The average symbol energy $E_\mathrm{s}$ of the constellation. It assumes equiprobable symbols. It is given by $$ E_\mathrm{s} = \frac{1}{M} \sum_{i \in [0:M)} \lVert x_i \rVert^2, $$ where $\lVert x_i \rVert^2$ is the energy of constellation symbol $x_i$, and $M$ is the order of the modulation.
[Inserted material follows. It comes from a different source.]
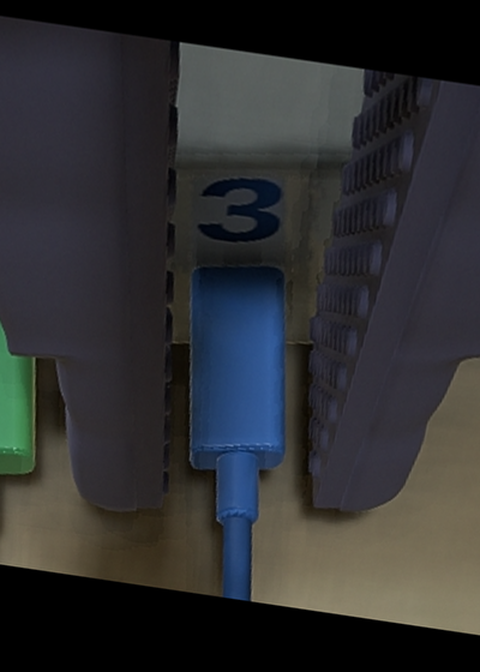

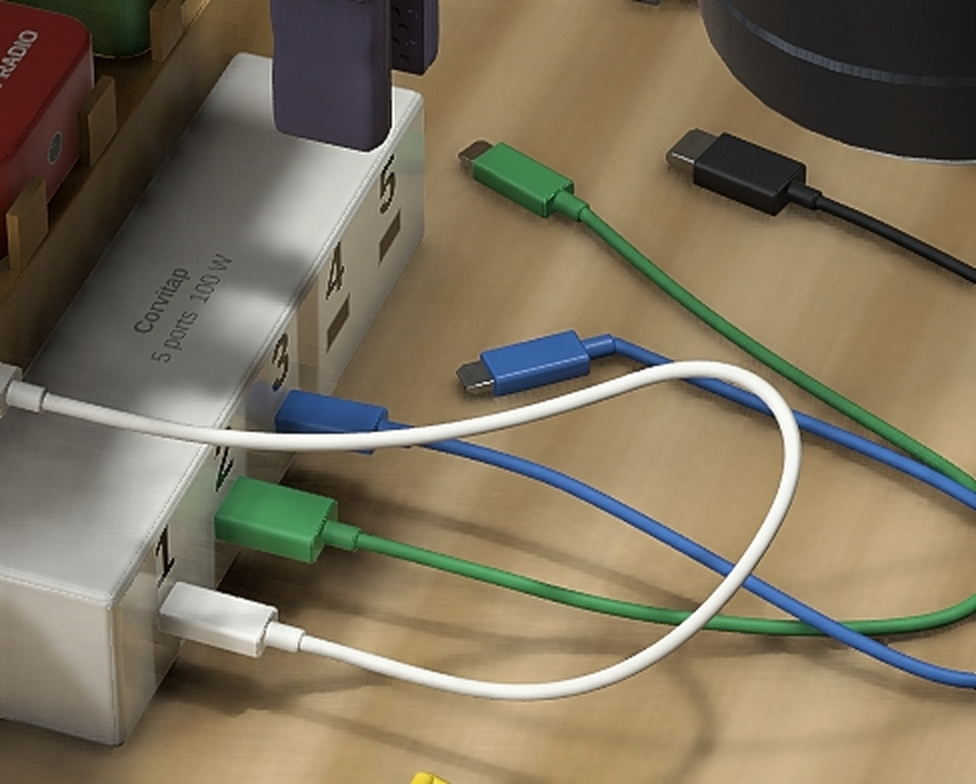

For the PAM, it is given by $$ E_\mathrm{s} = \frac{A^2}{3}(M^2 - 1). $$

Examples:

>>> pam = komm.PAModulation(4)
>>> pam.energy_per_symbol
5.0

energy_per_bit float cached property

The average bit energy $E_\mathrm{b}$ of the constellation. It assumes equiprobable symbols. It is given by $$ E_\mathrm{b} = \frac{E_\mathrm{s}}{m}, $$ where $E_\mathrm{s}$ is the average symbol energy, and $m$ is the number of bits per symbol of the modulation.

Examples:

>>> pam = komm.PAModulation(4)
>>> pam.energy_per_bit
2.5

symbol_mean float cached property

The mean $\mu_\mathrm{s}$ of the constellation. It assumes equiprobable symbols. It is given by $$ \mu_\mathrm{s} = \frac{1}{M} \sum_{i \in [0:M)} x_i. $$

For the PAM, it is given by $$ \mu_\mathrm{s} = 0. $$

Examples:

>>> pam = komm.PAModulation(4)
>>> pam.symbol_mean
0.0

minimum_distance float cached property

The minimum Euclidean distance $d_\mathrm{min}$ of the constellation. It is given by $$ d_\mathrm{min} = \min_ { i, j \in [0:M), ~ i \neq j } \lVert x_i - x_j \rVert. $$

For the PAM, it is given by $$ d_\mathrm{min} = 2A. $$

Examples:

>>> pam = komm.PAModulation(4)
>>> pam.minimum_distance
2.0

modulate()

Modulates one or more sequences of bits to their corresponding constellation symbols.

Parameters:

  • input (ArrayLike)

    The input sequence(s). Can be either a single sequence whose length is a multiple of $m$, or a multidimensional array where the last dimension is a multiple of $m$.

Returns:

  • output (NDArray[floating])

    The output sequence(s). Has the same shape as the input, with the last dimension divided by $m$.

Examples:

>>> pam = komm.PAModulation(4)
>>> pam.modulate([0, 0, 1, 1, 0, 0, 0, 1])
array([-3.,  1., -3., -1.])

demodulate_hard()

Demodulates one or more sequences of received points to their corresponding sequences of hard bits ($\mathtt{0}$ or $\mathtt{1}$) using hard-decision decoding.

Parameters:

  • input (ArrayLike)

    The input sequence(s). Can be either a single sequence, or a multidimensional array.

Returns:

  • output (NDArray[integer])

    The output sequence(s). Has the same shape as the input, with the last dimension multiplied by $m$.

demodulate_soft()

Demodulates one or more sequences of received points to their corresponding sequences of soft bits (L-values) using soft-decision decoding. The soft bits are the log-likelihood ratios of the bits, where positive values correspond to bit $\mathtt{0}$ and negative values correspond to bit $\mathtt{1}$.

Parameters:

  • input (ArrayLike)

    The received sequence(s). Can be either a single sequence, or a multidimensional array.

  • snr (float)

    The signal-to-noise ratio (SNR) of the channel. It should be a positive real number. The default value is 1.0.

Returns:

  • output (NDArray[floating])

    The output sequence(s). Has the same shape as the input, with the last dimension multiplied by $m$.